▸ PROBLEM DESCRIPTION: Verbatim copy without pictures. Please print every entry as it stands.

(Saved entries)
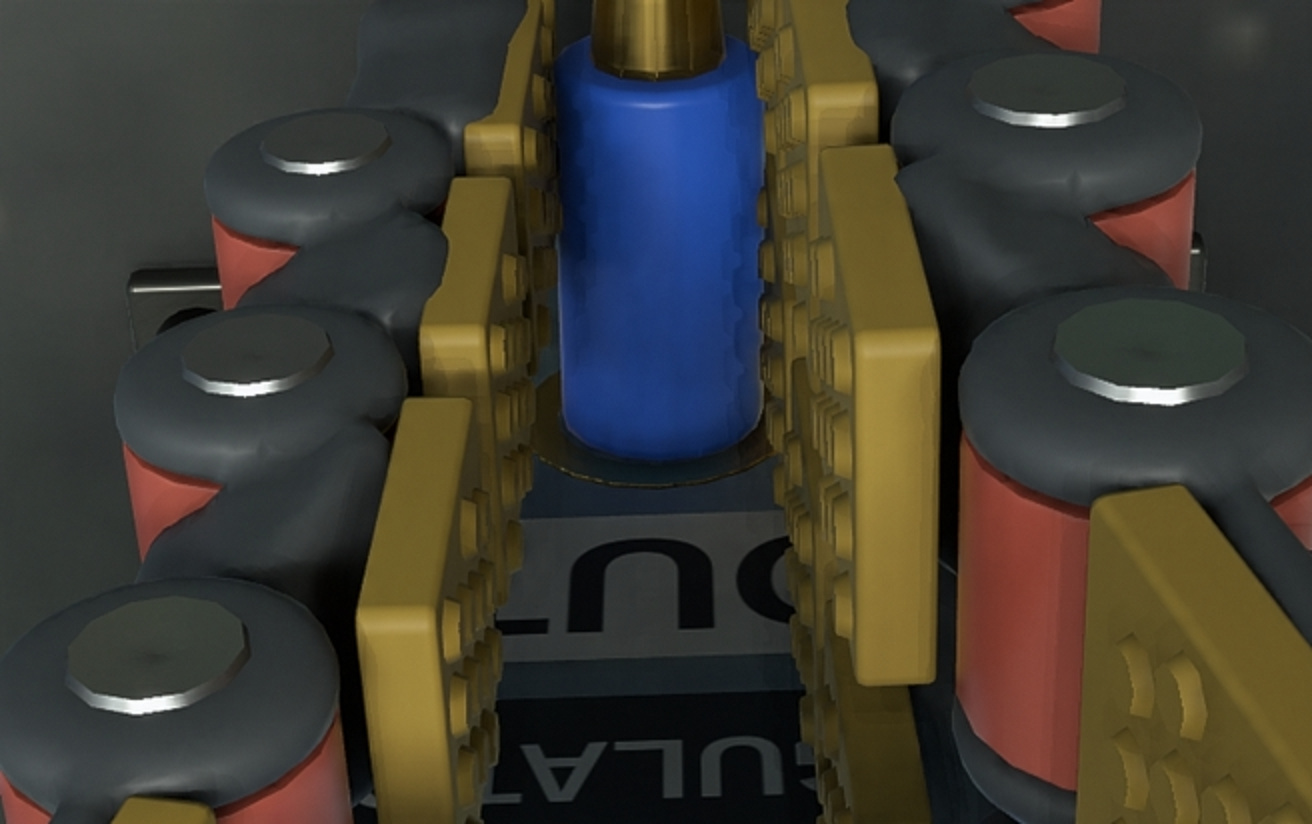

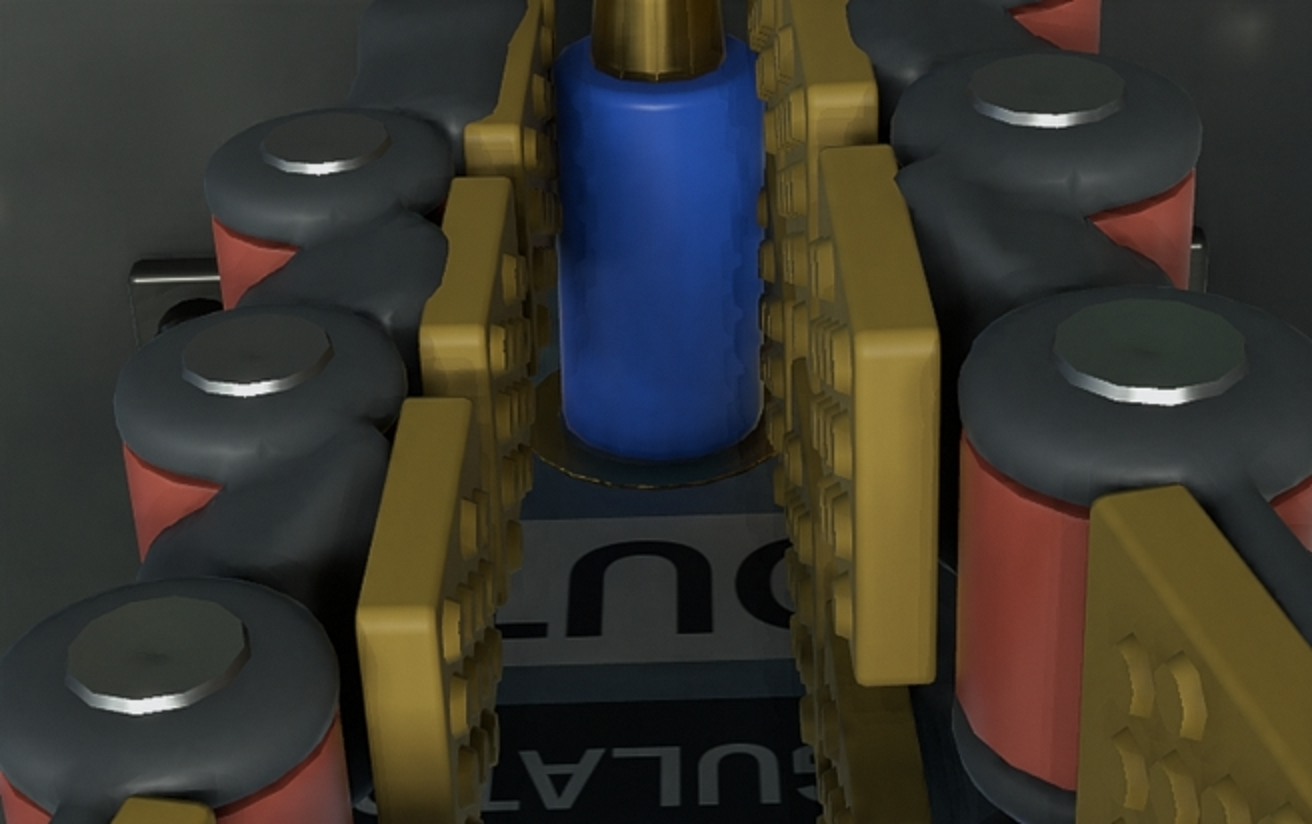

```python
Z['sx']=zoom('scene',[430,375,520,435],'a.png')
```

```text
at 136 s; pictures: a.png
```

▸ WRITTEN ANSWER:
```python
Z['sx']=zoom('scene',[430,375,520,435],'a.png')
```

```text
at 136 s; pictures: a.png
```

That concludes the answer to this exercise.